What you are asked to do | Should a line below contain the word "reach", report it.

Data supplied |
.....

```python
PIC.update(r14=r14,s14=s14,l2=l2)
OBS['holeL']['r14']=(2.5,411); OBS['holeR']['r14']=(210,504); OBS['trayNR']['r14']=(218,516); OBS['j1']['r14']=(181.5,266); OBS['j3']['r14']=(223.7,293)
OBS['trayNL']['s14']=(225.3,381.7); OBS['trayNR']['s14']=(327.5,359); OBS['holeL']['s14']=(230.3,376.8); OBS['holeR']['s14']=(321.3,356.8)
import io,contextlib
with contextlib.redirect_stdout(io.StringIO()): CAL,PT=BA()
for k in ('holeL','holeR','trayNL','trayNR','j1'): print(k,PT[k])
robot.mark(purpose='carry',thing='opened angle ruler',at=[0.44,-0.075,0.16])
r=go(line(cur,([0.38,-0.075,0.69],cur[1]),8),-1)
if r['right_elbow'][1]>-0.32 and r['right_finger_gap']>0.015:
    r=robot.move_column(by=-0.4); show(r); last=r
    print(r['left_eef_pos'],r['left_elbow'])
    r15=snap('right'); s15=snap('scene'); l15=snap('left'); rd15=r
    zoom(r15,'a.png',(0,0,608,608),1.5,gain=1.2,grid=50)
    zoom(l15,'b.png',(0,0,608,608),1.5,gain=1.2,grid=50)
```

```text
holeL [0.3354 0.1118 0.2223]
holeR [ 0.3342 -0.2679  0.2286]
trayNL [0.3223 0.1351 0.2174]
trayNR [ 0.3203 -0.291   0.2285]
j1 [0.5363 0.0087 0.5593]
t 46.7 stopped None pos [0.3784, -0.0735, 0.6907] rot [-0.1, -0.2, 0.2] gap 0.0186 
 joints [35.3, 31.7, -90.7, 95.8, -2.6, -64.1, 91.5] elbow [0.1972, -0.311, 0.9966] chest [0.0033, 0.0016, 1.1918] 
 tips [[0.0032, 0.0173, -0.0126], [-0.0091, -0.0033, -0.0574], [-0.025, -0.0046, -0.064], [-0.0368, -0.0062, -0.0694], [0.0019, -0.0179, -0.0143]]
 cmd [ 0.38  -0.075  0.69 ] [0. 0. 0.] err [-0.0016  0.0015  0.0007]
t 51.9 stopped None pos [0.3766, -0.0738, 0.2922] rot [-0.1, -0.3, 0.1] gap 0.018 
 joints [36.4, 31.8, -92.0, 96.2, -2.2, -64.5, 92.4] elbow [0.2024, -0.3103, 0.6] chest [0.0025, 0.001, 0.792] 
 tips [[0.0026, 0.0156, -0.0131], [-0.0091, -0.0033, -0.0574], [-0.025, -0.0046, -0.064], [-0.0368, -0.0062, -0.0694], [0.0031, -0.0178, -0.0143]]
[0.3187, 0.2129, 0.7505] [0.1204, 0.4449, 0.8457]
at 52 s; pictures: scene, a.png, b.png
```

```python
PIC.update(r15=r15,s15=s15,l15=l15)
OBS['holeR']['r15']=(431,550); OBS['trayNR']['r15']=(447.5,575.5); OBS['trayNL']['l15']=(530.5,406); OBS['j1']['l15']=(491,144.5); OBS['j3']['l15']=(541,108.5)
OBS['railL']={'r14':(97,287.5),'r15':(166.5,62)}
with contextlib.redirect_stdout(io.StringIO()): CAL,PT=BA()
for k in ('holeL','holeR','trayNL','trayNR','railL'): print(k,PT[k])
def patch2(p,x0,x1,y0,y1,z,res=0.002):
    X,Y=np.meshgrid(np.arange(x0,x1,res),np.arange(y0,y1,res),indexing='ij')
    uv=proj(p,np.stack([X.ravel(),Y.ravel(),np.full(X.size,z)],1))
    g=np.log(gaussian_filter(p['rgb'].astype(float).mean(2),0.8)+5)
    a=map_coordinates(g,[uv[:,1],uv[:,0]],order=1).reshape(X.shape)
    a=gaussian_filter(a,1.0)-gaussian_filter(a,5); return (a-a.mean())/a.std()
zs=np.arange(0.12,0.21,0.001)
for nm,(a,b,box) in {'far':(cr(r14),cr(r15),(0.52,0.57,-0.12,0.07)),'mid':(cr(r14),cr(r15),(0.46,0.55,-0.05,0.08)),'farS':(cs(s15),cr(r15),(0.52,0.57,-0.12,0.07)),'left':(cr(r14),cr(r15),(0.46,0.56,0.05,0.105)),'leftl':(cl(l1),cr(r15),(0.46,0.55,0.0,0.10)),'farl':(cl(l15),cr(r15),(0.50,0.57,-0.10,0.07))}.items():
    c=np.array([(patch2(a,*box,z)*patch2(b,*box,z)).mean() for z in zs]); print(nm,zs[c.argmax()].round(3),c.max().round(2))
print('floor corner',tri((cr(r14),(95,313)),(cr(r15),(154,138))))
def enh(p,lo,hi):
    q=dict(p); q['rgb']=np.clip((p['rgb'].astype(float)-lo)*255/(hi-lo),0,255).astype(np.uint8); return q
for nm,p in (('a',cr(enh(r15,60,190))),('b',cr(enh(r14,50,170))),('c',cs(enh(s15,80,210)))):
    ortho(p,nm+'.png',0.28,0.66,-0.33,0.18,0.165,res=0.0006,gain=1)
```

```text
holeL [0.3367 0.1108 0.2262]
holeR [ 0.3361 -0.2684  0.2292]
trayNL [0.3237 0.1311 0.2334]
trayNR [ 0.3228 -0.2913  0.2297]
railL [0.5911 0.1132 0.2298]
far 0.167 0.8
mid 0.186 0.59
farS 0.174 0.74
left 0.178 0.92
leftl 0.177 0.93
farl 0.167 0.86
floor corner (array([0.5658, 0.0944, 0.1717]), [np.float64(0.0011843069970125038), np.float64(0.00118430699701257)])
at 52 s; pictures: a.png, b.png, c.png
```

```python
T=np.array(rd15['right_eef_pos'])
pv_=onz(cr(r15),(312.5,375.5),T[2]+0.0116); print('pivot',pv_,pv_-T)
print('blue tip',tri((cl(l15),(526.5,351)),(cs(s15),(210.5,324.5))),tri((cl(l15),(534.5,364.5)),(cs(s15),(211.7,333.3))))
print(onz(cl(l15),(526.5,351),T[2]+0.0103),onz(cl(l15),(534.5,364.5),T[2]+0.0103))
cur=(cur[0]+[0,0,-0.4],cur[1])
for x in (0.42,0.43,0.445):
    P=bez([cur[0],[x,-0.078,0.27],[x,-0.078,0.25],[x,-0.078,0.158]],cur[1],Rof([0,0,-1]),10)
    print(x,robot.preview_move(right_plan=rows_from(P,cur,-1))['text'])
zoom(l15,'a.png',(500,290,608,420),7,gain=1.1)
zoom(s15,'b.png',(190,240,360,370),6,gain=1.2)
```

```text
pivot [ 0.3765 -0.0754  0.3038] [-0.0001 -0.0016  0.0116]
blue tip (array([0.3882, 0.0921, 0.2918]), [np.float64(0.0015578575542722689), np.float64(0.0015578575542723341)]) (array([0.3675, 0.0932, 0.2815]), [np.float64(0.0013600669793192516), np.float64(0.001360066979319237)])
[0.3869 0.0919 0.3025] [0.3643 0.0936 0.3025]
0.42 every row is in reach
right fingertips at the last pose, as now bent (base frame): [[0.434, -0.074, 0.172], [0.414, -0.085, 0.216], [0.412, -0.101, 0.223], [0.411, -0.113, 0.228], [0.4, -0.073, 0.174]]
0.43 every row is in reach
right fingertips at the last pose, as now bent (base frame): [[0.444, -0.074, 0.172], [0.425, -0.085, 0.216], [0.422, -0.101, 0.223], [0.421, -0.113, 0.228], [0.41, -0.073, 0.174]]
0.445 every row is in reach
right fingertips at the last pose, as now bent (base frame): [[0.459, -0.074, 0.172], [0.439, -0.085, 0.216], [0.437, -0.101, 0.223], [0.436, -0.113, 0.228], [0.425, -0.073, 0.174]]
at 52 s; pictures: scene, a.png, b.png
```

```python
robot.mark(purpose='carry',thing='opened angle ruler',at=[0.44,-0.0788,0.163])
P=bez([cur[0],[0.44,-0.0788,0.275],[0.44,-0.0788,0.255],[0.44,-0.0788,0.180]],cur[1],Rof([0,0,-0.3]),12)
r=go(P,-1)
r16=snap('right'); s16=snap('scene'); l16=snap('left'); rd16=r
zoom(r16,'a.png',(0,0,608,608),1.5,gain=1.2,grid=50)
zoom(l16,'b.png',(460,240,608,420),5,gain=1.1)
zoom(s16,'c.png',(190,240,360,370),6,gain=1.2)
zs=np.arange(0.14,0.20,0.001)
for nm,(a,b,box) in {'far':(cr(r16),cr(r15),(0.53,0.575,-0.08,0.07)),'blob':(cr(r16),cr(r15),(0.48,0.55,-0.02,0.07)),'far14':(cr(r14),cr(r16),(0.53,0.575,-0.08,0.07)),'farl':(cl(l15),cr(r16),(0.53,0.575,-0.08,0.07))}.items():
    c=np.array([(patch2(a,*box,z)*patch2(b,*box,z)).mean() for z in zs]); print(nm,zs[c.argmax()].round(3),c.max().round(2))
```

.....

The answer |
0.42 every row is in reach
0.43 every row is in reach
0.445 every row is in reach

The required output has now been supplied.